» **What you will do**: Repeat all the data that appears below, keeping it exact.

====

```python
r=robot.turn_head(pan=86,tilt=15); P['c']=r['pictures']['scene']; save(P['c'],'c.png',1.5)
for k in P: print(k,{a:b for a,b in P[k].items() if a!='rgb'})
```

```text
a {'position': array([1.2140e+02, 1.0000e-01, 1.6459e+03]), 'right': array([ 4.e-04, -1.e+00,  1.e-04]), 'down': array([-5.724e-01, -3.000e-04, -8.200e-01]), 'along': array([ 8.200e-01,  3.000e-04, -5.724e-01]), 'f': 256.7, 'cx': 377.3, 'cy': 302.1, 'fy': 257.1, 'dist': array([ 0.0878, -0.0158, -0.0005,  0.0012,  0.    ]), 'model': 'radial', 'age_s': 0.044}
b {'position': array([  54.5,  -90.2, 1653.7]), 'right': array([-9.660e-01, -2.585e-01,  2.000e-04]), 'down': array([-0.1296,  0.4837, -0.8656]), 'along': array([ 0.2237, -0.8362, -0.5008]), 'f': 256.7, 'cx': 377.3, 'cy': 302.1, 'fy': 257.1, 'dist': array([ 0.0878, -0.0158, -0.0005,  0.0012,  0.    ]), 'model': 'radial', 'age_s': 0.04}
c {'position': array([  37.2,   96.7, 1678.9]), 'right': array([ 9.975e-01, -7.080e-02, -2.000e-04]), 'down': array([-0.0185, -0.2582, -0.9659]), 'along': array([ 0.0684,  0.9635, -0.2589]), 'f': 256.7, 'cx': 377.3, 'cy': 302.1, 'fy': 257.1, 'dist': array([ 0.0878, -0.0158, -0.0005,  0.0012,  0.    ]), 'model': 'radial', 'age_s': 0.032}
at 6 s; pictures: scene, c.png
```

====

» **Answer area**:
```python
r=robot.turn_head(pan=86,tilt=15); P['c']=r['pictures']['scene']; save(P['c'],'c.png',1.5)
for k in P: print(k,{a:b for a,b in P[k].items() if a!='rgb'})
```

```text
a {'position': array([1.2140e+02, 1.0000e-01, 1.6459e+03]), 'right': array([ 4.e-04, -1.e+00,  1.e-04]), 'down': array([-5.724e-01, -3.000e-04, -8.200e-01]), 'along': array([ 8.200e-01,  3.000e-04, -5.724e-01]), 'f': 256.7, 'cx': 377.3, 'cy': 302.1, 'fy': 257.1, 'dist': array([ 0.0878, -0.0158, -0.0005,  0.0012,  0.    ]), 'model': 'radial', 'age_s': 0.044}
b {'position': array([  54.5,  -90.2, 1653.7]), 'right': array([-9.660e-01, -2.585e-01,  2.000e-04]), 'down': array([-0.1296,  0.4837, -0.8656]), 'along': array([ 0.2237, -0.8362, -0.5008]), 'f': 256.7, 'cx': 377.3, 'cy': 302.1, 'fy': 257.1, 'dist': array([ 0.0878, -0.0158, -0.0005,  0.0012,  0.    ]), 'model': 'radial', 'age_s': 0.04}
c {'position': array([  37.2,   96.7, 1678.9]), 'right': array([ 9.975e-01, -7.080e-02, -2.000e-04]), 'down': array([-0.0185, -0.2582, -0.9659]), 'along': array([ 0.0684,  0.9635, -0.2589]), 'f': 256.7, 'cx': 377.3, 'cy': 302.1, 'fy': 257.1, 'dist': array([ 0.0878, -0.0158, -0.0005,  0.0012,  0.    ]), 'model': 'radial', 'age_s': 0.032}
at 6 s; pictures: scene, c.png
```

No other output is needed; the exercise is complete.